Kahran: It's like a uniquely human, ah, trait in some ways where, like, when confronted with limitations or certain kinds of, like, shapes of boxes that, you know, it feels like we're in finding, just some path around it, right. So I think in a lot of countries, bureaucratic hurdles have just become these big things you have to deal with. And in some countries, right, I think it's. There's some country in eastern Europe, I want to say, that's like, really, like, has made everything online and all government services you can do online. I mean, India has also done a great job of that, creating an AI agent that would be able to help you just, like, navigate these, like, bureaucratic hurdles that we have put in place in companies and in society. It just feels like that's what's going to happen? Like, it's just that is the way that we seem to approach things as, like, a species and as, like, a culture today. It's like, you know, we could try and change the shape of the problem, but we could just solve the problem in a crazy way and then people will not have to think about it anymore.
Divya: Yeah. We could ask people to not write weird self appraisal and other people appraisal forms of. Or we could just ask an AI to write the forms, and then we would have a lot of garbage being generated.
Kahran: Correct. And it's like, oh, okay, well, I solve the root of the problem. We can just have an entertaining solution that will. It's very twitter.

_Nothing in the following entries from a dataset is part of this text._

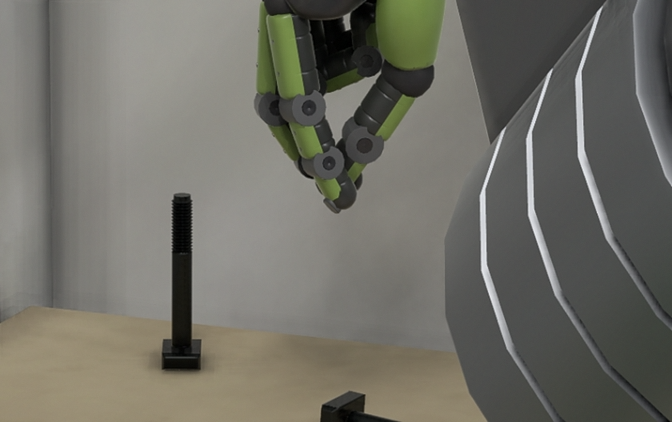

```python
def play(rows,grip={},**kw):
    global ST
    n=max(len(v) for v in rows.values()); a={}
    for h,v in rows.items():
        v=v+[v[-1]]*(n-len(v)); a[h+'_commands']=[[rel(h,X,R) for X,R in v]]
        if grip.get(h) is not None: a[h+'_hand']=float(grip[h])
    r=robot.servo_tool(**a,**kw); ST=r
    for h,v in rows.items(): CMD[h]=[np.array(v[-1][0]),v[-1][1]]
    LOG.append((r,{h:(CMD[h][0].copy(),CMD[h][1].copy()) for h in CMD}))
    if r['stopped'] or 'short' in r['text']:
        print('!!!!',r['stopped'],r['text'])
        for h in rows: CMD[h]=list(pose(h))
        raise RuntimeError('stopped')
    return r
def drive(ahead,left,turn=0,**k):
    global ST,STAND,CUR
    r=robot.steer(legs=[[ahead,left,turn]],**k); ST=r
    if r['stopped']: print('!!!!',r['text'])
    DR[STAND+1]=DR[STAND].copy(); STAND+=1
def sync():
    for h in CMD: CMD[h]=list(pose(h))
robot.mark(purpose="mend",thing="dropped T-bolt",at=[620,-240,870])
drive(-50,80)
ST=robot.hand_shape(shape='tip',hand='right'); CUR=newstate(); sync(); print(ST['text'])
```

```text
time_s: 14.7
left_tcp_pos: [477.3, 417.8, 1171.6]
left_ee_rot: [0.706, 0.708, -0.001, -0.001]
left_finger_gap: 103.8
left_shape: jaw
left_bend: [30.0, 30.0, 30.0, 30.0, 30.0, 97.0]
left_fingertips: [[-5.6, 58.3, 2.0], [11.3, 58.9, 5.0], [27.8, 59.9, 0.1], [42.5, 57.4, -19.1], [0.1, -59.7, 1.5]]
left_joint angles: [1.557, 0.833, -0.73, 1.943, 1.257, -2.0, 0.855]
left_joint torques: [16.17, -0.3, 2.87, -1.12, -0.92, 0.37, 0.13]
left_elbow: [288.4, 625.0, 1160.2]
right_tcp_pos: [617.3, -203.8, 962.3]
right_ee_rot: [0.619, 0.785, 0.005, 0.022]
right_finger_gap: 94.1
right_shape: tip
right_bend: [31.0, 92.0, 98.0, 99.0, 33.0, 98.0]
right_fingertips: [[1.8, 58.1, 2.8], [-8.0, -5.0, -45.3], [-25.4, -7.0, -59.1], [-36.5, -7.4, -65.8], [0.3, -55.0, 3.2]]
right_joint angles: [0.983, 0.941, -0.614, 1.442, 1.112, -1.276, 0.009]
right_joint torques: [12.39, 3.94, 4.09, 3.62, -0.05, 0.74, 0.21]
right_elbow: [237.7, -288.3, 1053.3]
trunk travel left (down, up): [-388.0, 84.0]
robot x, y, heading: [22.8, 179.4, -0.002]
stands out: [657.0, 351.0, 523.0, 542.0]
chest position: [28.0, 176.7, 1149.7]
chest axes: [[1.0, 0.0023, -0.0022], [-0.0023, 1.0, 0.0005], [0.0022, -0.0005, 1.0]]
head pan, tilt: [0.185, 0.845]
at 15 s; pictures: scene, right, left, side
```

Divya: have you seen that, people who are selling courses about how they use GPT or midjourney or dali or stable diffusion to get to 100,000 followers on Twitter or 100,000 followers on Instagram. Instagram and stuff like that, and it's just like, this is an oddly specific solution to a problem that probably nobody wanted to solve.
Kahran: Yeah. There's always going to be. What is it called? Snake oil. Snake oil merchants salesman.
Divya: Yeah.
Kahran: Have you ever heard this expression? Yeah, right. I mean, I'm sure whenever the new snake oil comes. Yeah.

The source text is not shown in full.